Hemmingsen and Giegerich, unlike my mom’s birth family, went to great lengths to find their children who they had parted with so many years ago. And these reconnections are inspiring, their stories were a pleasure to tell.

As for my mother, she never talked about her adoption.

Why? I will never know. But one thing is clear: Her sense of family is fierce.

In fact, an often repeated phrase I heard from her while I was growing up was, “blood is thicker than water.” This statement typically made its way into conversation in her attempts to solidify family loyalty about some situation. The funny - and ironic - thing is that her definition of “blood” must have been different than everyone else’s, because her actions, and her life story, illustrate an inclusive sense of love that runs beyond the stuff that flows through our veins.

She found a loving adoptive family. Raised as an only child, she was so bonded to her cousin that she has frequently said she was closer to him than any brother she could have had. And clearly, there was no “blood” relation there. And coincidentally, that cousin / brother ended up adopting his two sons.

Once my mother married my father, she became a mother of four. And she was also the one who most strongly supported one of my sisters who adopted her daughter - I actually suspect that’s her favorite grandchild.

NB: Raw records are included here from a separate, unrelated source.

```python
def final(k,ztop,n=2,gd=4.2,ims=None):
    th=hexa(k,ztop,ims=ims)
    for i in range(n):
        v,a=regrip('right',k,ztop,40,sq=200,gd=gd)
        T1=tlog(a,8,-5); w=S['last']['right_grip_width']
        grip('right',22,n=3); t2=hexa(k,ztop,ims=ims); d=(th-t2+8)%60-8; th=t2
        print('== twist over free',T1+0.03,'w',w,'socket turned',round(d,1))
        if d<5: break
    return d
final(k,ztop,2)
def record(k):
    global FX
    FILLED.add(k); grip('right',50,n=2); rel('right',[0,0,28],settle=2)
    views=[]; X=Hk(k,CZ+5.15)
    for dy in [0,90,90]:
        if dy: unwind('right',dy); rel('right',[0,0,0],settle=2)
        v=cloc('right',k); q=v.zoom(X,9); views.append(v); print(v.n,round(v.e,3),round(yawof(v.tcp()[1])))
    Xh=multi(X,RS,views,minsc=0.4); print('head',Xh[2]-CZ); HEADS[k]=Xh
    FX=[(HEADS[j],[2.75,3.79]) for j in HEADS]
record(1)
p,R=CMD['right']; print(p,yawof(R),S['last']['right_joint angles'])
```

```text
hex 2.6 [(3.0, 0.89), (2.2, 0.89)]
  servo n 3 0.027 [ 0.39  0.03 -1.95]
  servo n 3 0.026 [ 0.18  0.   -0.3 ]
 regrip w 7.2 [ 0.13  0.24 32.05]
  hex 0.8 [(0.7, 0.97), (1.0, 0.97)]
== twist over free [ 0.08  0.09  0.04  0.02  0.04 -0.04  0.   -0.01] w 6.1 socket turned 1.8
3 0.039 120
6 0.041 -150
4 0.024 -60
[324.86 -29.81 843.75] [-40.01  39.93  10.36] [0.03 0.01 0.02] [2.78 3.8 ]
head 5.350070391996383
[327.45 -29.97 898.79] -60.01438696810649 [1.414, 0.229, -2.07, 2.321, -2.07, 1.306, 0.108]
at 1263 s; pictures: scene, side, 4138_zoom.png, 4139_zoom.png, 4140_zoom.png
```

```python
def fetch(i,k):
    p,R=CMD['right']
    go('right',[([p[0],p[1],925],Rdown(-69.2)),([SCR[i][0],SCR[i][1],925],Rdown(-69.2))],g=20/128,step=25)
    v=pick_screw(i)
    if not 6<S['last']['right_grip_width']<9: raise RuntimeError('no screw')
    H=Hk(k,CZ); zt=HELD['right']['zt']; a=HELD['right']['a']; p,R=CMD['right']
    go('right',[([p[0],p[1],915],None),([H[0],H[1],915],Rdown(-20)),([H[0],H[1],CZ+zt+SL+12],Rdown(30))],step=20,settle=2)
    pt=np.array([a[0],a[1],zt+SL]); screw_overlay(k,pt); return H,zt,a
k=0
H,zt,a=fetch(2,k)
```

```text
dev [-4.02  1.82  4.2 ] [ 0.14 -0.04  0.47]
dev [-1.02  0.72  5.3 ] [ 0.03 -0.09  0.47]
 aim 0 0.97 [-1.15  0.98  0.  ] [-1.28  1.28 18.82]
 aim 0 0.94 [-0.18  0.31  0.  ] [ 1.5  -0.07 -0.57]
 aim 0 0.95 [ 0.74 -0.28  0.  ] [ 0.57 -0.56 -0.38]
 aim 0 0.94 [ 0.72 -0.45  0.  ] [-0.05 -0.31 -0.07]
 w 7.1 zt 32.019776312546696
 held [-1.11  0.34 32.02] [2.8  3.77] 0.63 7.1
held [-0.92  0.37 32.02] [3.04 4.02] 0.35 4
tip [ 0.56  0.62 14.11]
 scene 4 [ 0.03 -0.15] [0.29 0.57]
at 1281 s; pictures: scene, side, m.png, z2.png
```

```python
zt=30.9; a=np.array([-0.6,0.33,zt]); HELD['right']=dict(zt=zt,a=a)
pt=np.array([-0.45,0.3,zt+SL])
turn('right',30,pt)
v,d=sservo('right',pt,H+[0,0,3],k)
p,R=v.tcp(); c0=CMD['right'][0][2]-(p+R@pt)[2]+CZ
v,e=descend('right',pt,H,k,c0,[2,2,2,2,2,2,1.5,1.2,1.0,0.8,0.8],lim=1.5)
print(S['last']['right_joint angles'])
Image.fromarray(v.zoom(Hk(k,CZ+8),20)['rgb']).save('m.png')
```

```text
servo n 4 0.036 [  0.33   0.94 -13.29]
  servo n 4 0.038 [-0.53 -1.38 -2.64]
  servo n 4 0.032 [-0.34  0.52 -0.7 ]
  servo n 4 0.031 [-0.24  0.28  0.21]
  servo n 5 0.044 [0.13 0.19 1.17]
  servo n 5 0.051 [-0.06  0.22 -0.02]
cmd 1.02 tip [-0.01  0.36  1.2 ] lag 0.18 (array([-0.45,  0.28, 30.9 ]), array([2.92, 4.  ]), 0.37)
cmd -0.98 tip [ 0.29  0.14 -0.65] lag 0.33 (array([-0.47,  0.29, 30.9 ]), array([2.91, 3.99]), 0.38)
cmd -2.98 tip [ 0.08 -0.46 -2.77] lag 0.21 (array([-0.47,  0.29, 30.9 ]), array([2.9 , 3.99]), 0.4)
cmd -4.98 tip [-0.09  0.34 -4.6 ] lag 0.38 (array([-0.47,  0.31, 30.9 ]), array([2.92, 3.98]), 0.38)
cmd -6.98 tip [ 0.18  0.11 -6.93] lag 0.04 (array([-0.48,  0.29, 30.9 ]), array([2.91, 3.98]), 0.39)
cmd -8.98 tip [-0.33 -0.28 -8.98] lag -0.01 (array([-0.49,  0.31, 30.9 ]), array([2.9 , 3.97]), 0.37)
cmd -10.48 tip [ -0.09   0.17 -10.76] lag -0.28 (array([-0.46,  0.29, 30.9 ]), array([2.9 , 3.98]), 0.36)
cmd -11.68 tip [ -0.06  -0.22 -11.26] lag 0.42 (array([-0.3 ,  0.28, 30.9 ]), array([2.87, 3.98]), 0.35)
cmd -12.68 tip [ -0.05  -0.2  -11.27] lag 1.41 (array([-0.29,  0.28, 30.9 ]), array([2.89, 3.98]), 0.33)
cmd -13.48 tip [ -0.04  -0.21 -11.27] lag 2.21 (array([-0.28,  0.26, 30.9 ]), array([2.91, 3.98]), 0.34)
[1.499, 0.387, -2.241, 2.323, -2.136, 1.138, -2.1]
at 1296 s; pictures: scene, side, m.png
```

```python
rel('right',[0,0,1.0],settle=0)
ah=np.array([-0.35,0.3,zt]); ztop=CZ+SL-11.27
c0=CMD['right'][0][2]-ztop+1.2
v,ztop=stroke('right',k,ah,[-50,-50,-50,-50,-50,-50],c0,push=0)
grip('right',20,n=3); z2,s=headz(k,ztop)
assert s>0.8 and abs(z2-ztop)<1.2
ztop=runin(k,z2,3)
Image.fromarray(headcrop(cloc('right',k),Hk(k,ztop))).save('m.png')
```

Today, nothing makes her happier than hearing the voices of her daughters or one of her many grandchildren. All because of love.

To me, that’s where the stories of the reunited parents and children intersect with my mom’s - the driving force of love. A love that’s so wide it would love a child who needed a home, a love so wide it would go to any lengths to find and reconnect with someone after decades, a love that has nothing to do with blood. It’s a love that’s so wide it’s unlimited - a love this world needs more.